Come fare una relazione di marketing congiunta? E passare da una relazione verticale ad
una orizzontale? Abbiamo n concorrenti che probabilmente distribuiscono a tutti i nostri
distributori; quando isoliamo un distributore con la partnership ⇒ creiamo un blocco,
questa azienda con questo distributore, anche se, sono due stadi diversi del canale, le
blocchiamo in un’entità più forte, leghiamo a noi questo distributore che abbiamo scelto,
creiamo un grande blocco fatto da nostra azienda e partner. Fondamentale la scelta del
distributore (migliore) e la rapidità, devo legarlo a me prima del concorrente, che se vuole
fare la stessa cosa lo farà con un altro distributore. Con una partnership cambiamo le
dinamiche competitive, abbiamo blocchi industria + distribuzione che competono tra loro.
Obiettivo partnership è legare a noi il distributore che riteniamo migliore. Partnership gioca
con relazioni bilanciate, obiettivo è che 1+1>2.
Può crearsi solo se viene a crearsi la fiducia, che ricordiamo:
“La fiducia è una sintesi cognitiva che indica la convinzione circa la capacità della
controparte (trustee) di mantenere gli impegni assunti nei confronti di uno specifico trustor,
perché caratterizzata da alcuni elementi distintivi (e.g., competenze, motivazioni, valori).
(Crediamo che la persona in cui riponiamo fiducia domani farà il meglio per noi in una
situazione in cui non è tenuta a farlo)
Nonché un antecedente fondamentale e pre-condizione essenziale per attivare working
partnership di canale e riduttore dell’incertezza ambientale.
Per cui è importante un orientamento al trust management⇒ Sviluppatosi negli anni ‘80 ”
Da cosa deriva la fiducia?
Gli antecedenti della fiducia nelle relazioni distributive
- abilità e competenze della controparte;
- passate esperienze relazionali con la medesima controparte;
- motivazioni che spingono il comportamento del soggetto;
- assenza di comportamenti opportunistici;
- comportamenti e caratteristiche personali del soggetto che gestisce la relazione (il
gatekeeper), certe persone sono più o meno propense a fidarsi;
- trasparenza della comunicazione;
- soddisfazione ricavata in occasione di passate interazioni con la controparte;
- comportamento collaborativo.

Le conseguenze della fiducia nelle relazioni distributive


- ridurre il grado di incertezza decisionale
- accrescere il grado di commitment dei soggetti coinvolti
- diminuire il livello di conflitto
- garantire una maggiore continuità della relazione
- Accrescere il livello delle vendite, del profitto o delle performance competitive dei
soggetti
Antecedenti e conseguenze della fiducia riassunte:

La fiducia non è stabile, si accumula nel tempo, se non abbiamo mai interagito, prima non
ci conoscevamo, la fiducia è pari a 0. Poi ci sono degli elementi cognitivi che aumentano la
fiducia, e poi elementi comportamentali che la aumentano (esperienza passata).
L’esperienza passata condiziona una serie di antecedenti cognitivi, l’obiettivo è costruire la
nostra immagine di fiducia perché il distributore accetti di lavorare con noi.

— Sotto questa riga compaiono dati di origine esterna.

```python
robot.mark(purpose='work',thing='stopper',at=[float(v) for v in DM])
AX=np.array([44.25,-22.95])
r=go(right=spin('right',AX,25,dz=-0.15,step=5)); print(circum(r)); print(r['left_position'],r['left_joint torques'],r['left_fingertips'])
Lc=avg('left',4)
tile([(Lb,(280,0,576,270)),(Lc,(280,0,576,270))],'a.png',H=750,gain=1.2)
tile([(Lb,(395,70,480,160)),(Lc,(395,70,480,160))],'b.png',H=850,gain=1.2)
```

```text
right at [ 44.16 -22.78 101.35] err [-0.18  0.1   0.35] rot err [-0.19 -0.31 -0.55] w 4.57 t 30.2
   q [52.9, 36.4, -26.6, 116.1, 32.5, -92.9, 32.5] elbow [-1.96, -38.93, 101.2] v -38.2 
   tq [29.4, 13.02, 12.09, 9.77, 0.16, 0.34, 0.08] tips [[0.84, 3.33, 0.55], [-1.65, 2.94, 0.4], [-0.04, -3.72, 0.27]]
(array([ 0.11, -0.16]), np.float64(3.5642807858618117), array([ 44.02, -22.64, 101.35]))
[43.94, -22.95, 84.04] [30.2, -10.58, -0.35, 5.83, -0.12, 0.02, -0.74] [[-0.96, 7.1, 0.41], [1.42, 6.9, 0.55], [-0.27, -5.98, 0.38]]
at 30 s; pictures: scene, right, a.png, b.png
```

Ogni punto di
contatto della nostra azienda con il distributore è un driver della fiducia (un account, il
category management al distributore, i nostri merchandiser, così come gli addetti alla
logistica). Prima cosa da fare è all’interno dell’azienda, massima attenzione a qualsiasi
attività facciamo con questo distributore, regola dice che un’esperienza negativa richiede 5
per essere annullata, quindi tutti lavoro in modo opportuno al relazionarsi con il partner.
Segnale dal top management⇒ chiunque entri in relazione deve fare la massima attenzione.
Antecedenti cognitivi, quello che succede influenza percezioni che l’altro avrà e che
andranno ad aumentare (diminuire) il suo livello di fiducia.
Per farle funzionare serve un approccio top-down dal management che decide di fare la
partnership e la deve trasferire al resto dell’azienda. Fiducia inter organizzativa (tra
organizzazioni) e tra singole persone (interpersonale), a livello di modello non distinguiamo
tra le due.
Soddisfazione = aspettative t0 ≤ esperienza t1; è un calcolo fatto ex-post t1.
Fedeltà è di due tipi:
Cognitiva: Volontà di lavorare con noi, intenzioni.
Comportamentale: Effettivamente passo all’azione.

DINAMICHE EVOLUTIVE:

Differenti stadi che ha la fiducia? Più arriviamo in alto più isoliamo il distributore. La prima
fiducia è basata sul calcolo (che al tempo 0 faccio) che l’esperienza sarà positiva. Posto che
la possibilità di essere insoddisfatti c’è, il nostro distributore, farà un calcolo, cosa succede
se mi fido e sarò soddisfatto? Stima risultati e perdita di potenziale nel caso in cui non vada
bene. La scelta di fidarsi avviene quando i risultati attesi sono maggiori delle perdite
eventuali. [...]
LA SINTESI TRA DIMENSIONE COMPETITIVA E COLLABORATIVA

Co-opetition
La capacità delle imprese nella gestione dei rapporti industria-distribuzione sta nell’abilità di
coniugare e rendere compatibili le due dimensioni relazionali:
competitiva e collaborativa. Non è che non ci sarà competizione sui margini, però la
relazione sarà collaborativa.
Questa è la sfida che attende tutti coloro che operano nel contesto dei canali distributivi in
qualsiasi settore di riferimento.

ECR -efficient consumer response


Quando azienda fanno partnership la risposta per il consumatore è positiva. L’aiuto per le
partnership è l’ECR, un’associazione no profit, un’associazione globale divisa in:
- 21 ECR nazionali che fanno parte di:
- ECR Europe –ECR South Africa –ECR Brasil –ECR Australasia –ECR Asia Pacific
- 1800 aziende membri
Mettono insieme i principali gruppi di industria e distribuzione con l’obiettivo di farli
collaborare.
Quasi tutti i grandi brand né sono associati, Italia unica nazione in cui esteso non solo al
grocery ma anche i brand associati ad Indicod, infatti in Italia si chiama Indicod-ECR.
Indicod è la società che gestisce il codice a barre. Su cosa lavorano? Fanno assemblee
annuali e trovano a queste assemblee dei problemi chiave all’interno del canale e fanno
formazione su soluzioni sviluppate, lavorano su gruppi di lavoro che si focalizzano su 4
dimensioni:

AREE DI FOCALIZZAZIONE

Cosa ci serve per gestire la domanda? Creare valore in modo collaborativo ottimizzando
assortimenti, promozioni e lancio di nuovi prodotti. Si lavora sull’offerta che do ai clienti,
perché questa arrivi al punto vendita lavoriamo sulla logistica, poi lavoriamo sugli elementi
di tecnologia (integrators) che ci permettono di lavorare (componente marketing +
logistica⇒ dipende da tecnologia ⇒ funziona meglio con linguaggio comune).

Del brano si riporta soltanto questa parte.